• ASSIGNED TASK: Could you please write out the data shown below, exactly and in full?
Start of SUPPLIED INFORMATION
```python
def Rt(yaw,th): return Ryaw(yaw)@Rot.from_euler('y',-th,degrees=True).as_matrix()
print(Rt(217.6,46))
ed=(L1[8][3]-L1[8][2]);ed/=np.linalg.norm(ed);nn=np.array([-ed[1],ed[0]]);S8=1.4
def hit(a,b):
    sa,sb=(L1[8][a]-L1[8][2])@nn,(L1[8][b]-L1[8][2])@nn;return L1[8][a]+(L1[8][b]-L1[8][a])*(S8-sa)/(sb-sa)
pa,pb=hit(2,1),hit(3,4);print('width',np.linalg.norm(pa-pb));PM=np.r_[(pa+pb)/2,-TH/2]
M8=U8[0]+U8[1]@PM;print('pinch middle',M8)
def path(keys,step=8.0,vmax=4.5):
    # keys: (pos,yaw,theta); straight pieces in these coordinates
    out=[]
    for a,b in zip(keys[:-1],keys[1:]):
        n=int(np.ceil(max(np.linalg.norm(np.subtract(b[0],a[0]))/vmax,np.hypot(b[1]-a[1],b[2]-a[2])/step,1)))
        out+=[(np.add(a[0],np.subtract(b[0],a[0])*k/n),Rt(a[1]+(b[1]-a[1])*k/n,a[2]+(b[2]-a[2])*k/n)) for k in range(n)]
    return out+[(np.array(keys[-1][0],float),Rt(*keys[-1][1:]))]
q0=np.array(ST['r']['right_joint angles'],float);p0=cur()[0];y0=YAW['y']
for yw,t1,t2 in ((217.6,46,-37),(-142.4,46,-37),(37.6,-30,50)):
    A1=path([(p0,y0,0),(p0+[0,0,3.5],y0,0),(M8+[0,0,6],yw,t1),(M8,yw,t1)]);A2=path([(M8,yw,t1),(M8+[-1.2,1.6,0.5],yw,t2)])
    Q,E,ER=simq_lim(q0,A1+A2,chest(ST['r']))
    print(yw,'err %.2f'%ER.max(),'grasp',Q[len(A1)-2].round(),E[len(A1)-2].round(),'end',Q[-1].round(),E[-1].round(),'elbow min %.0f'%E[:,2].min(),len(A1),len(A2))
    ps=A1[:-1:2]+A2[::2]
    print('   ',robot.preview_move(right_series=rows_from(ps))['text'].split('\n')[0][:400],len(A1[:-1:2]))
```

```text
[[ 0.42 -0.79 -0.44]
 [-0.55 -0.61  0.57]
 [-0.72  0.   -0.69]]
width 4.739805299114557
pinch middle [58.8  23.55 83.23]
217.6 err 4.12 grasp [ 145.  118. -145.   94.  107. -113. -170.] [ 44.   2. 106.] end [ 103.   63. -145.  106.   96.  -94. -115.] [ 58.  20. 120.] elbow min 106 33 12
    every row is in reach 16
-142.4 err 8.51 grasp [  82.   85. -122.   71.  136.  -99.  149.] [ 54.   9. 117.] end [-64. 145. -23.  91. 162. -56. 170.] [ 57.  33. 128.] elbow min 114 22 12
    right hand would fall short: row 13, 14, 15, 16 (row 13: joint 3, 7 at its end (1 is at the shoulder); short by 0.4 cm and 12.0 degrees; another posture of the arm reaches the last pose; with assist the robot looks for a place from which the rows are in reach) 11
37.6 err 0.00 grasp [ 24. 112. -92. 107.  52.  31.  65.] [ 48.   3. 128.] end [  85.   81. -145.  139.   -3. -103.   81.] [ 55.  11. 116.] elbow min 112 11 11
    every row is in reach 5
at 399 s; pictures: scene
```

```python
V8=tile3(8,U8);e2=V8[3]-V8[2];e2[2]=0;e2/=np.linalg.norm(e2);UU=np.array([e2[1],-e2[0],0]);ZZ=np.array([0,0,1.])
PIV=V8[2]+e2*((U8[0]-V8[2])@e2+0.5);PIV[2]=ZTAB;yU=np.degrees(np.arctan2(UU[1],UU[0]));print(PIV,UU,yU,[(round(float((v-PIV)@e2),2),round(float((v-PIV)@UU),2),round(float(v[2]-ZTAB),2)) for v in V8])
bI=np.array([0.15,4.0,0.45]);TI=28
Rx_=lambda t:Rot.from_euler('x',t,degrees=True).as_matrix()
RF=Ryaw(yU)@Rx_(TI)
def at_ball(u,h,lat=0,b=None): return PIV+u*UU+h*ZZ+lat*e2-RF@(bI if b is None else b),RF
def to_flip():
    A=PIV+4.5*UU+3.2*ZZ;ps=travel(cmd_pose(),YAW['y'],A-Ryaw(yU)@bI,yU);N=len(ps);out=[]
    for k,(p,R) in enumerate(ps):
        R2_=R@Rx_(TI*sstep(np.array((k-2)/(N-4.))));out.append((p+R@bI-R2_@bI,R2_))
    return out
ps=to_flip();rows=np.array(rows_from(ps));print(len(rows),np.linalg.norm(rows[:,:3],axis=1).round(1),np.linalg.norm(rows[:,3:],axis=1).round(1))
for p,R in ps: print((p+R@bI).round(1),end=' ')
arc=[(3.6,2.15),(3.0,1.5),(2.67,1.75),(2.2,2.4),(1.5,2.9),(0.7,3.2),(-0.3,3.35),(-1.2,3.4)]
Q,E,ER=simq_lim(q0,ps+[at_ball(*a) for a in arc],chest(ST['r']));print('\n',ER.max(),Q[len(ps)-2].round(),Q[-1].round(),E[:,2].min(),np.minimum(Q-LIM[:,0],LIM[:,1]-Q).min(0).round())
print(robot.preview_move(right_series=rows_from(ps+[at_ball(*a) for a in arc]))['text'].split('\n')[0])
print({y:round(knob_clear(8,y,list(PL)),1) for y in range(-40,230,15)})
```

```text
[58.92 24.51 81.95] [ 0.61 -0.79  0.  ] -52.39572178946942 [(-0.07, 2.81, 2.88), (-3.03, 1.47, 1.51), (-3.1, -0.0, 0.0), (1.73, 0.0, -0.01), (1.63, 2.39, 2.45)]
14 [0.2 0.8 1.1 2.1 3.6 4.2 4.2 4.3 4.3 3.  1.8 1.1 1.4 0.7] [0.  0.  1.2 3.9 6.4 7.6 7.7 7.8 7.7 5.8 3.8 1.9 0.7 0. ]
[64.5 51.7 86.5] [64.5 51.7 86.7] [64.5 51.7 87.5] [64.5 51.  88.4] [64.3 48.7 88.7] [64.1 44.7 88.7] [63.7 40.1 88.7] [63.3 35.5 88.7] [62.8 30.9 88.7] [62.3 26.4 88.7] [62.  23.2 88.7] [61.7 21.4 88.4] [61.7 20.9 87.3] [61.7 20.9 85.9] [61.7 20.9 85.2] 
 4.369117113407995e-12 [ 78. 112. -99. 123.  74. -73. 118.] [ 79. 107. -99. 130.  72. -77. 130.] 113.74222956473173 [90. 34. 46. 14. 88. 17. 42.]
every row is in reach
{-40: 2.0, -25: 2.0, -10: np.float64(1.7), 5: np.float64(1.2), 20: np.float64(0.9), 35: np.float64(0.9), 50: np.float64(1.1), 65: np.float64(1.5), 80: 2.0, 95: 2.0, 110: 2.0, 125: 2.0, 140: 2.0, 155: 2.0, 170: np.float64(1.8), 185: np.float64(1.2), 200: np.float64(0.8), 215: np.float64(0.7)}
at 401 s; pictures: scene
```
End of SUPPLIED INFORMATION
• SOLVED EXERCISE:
```python
def Rt(yaw,th): return Ryaw(yaw)@Rot.from_euler('y',-th,degrees=True).as_matrix()
print(Rt(217.6,46))
ed=(L1[8][3]-L1[8][2]);ed/=np.linalg.norm(ed);nn=np.array([-ed[1],ed[0]]);S8=1.4
def hit(a,b):
    sa,sb=(L1[8][a]-L1[8][2])@nn,(L1[8][b]-L1[8][2])@nn;return L1[8][a]+(L1[8][b]-L1[8][a])*(S8-sa)/(sb-sa)
pa,pb=hit(2,1),hit(3,4);print('width',np.linalg.norm(pa-pb));PM=np.r_[(pa+pb)/2,-TH/2]
M8=U8[0]+U8[1]@PM;print('pinch middle',M8)
def path(keys,step=8.0,vmax=4.5):
    # keys: (pos,yaw,theta); straight pieces in these coordinates
    out=[]
    for a,b in zip(keys[:-1],keys[1:]):
        n=int(np.ceil(max(np.linalg.norm(np.subtract(b[0],a[0]))/vmax,np.hypot(b[1]-a[1],b[2]-a[2])/step,1)))
        out+=[(np.add(a[0],np.subtract(b[0],a[0])*k/n),Rt(a[1]+(b[1]-a[1])*k/n,a[2]+(b[2]-a[2])*k/n)) for k in range(n)]
    return out+[(np.array(keys[-1][0],float),Rt(*keys[-1][1:]))]
q0=np.array(ST['r']['right_joint angles'],float);p0=cur()[0];y0=YAW['y']
for yw,t1,t2 in ((217.6,46,-37),(-142.4,46,-37),(37.6,-30,50)):
    A1=path([(p0,y0,0),(p0+[0,0,3.5],y0,0),(M8+[0,0,6],yw,t1),(M8,yw,t1)]);A2=path([(M8,yw,t1),(M8+[-1.2,1.6,0.5],yw,t2)])
    Q,E,ER=simq_lim(q0,A1+A2,chest(ST['r']))
    print(yw,'err %.2f'%ER.max(),'grasp',Q[len(A1)-2].round(),E[len(A1)-2].round(),'end',Q[-1].round(),E[-1].round(),'elbow min %.0f'%E[:,2].min(),len(A1),len(A2))
    ps=A1[:-1:2]+A2[::2]
    print('   ',robot.preview_move(right_series=rows_from(ps))['text'].split('\n')[0][:400],len(A1[:-1:2]))
```

```text
[[ 0.42 -0.79 -0.44]
 [-0.55 -0.61  0.57]
 [-0.72  0.   -0.69]]
width 4.739805299114557
pinch middle [58.8  23.55 83.23]
217.6 err 4.12 grasp [ 145.  118. -145.   94.  107. -113. -170.] [ 44.   2. 106.] end [ 103.   63. -145.  106.   96.  -94. -115.] [ 58.  20. 120.] elbow min 106 33 12
    every row is in reach 16
-142.4 err 8.51 grasp [  82.   85. -122.   71.  136.  -99.  149.] [ 54.   9. 117.] end [-64. 145. -23.  91. 162. -56. 170.] [ 57.  33. 128.] elbow min 114 22 12
    right hand would fall short: row 13, 14, 15, 16 (row 13: joint 3, 7 at its end (1 is at the shoulder); short by 0.4 cm and 12.0 degrees; another posture of the arm reaches the last pose; with assist the robot looks for a place from which the rows are in reach) 11
37.6 err 0.00 grasp [ 24. 112. -92. 107.  52.  31.  65.] [ 48.   3. 128.] end [  85.   81. -145.  139.   -3. -103.   81.] [ 55.  11. 116.] elbow min 112 11 11
    every row is in reach 5
at 399 s; pictures: scene
```

```python
V8=tile3(8,U8);e2=V8[3]-V8[2];e2[2]=0;e2/=np.linalg.norm(e2);UU=np.array([e2[1],-e2[0],0]);ZZ=np.array([0,0,1.])
PIV=V8[2]+e2*((U8[0]-V8[2])@e2+0.5);PIV[2]=ZTAB;yU=np.degrees(np.arctan2(UU[1],UU[0]));print(PIV,UU,yU,[(round(float((v-PIV)@e2),2),round(float((v-PIV)@UU),2),round(float(v[2]-ZTAB),2)) for v in V8])
bI=np.array([0.15,4.0,0.45]);TI=28
Rx_=lambda t:Rot.from_euler('x',t,degrees=True).as_matrix()
RF=Ryaw(yU)@Rx_(TI)
def at_ball(u,h,lat=0,b=None): return PIV+u*UU+h*ZZ+lat*e2-RF@(bI if b is None else b),RF
def to_flip():
    A=PIV+4.5*UU+3.2*ZZ;ps=travel(cmd_pose(),YAW['y'],A-Ryaw(yU)@bI,yU);N=len(ps);out=[]
    for k,(p,R) in enumerate(ps):
        R2_=R@Rx_(TI*sstep(np.array((k-2)/(N-4.))));out.append((p+R@bI-R2_@bI,R2_))
    return out
ps=to_flip();rows=np.array(rows_from(ps));print(len(rows),np.linalg.norm(rows[:,:3],axis=1).round(1),np.linalg.norm(rows[:,3:],axis=1).round(1))
for p,R in ps: print((p+R@bI).round(1),end=' ')
arc=[(3.6,2.15),(3.0,1.5),(2.67,1.75),(2.2,2.4),(1.5,2.9),(0.7,3.2),(-0.3,3.35),(-1.2,3.4)]
Q,E,ER=simq_lim(q0,ps+[at_ball(*a) for a in arc],chest(ST['r']));print('\n',ER.max(),Q[len(ps)-2].round(),Q[-1].round(),E[:,2].min(),np.minimum(Q-LIM[:,0],LIM[:,1]-Q).min(0).round())
print(robot.preview_move(right_series=rows_from(ps+[at_ball(*a) for a in arc]))['text'].split('\n')[0])
print({y:round(knob_clear(8,y,list(PL)),1) for y in range(-40,230,15)})
```

```text
[58.92 24.51 81.95] [ 0.61 -0.79  0.  ] -52.39572178946942 [(-0.07, 2.81, 2.88), (-3.03, 1.47, 1.51), (-3.1, -0.0, 0.0), (1.73, 0.0, -0.01), (1.63, 2.39, 2.45)]
14 [0.2 0.8 1.1 2.1 3.6 4.2 4.2 4.3 4.3 3.  1.8 1.1 1.4 0.7] [0.  0.  1.2 3.9 6.4 7.6 7.7 7.8 7.7 5.8 3.8 1.9 0.7 0. ]
[64.5 51.7 86.5] [64.5 51.7 86.7] [64.5 51.7 87.5] [64.5 51.  88.4] [64.3 48.7 88.7] [64.1 44.7 88.7] [63.7 40.1 88.7] [63.3 35.5 88.7] [62.8 30.9 88.7] [62.3 26.4 88.7] [62.  23.2 88.7] [61.7 21.4 88.4] [61.7 20.9 87.3] [61.7 20.9 85.9] [61.7 20.9 85.2] 
 4.369117113407995e-12 [ 78. 112. -99. 123.  74. -73. 118.] [ 79. 107. -99. 130.  72. -77. 130.] 113.74222956473173 [90. 34. 46. 14. 88. 17. 42.]
every row is in reach
{-40: 2.0, -25: 2.0, -10: np.float64(1.7), 5: np.float64(1.2), 20: np.float64(0.9), 35: np.float64(0.9), 50: np.float64(1.1), 65: np.float64(1.5), 80: 2.0, 95: 2.0, 110: 2.0, 125: 2.0, 140: 2.0, 155: 2.0, 170: np.float64(1.8), 185: np.float64(1.2), 200: np.float64(0.8), 215: np.float64(0.7)}
at 401 s; pictures: scene
```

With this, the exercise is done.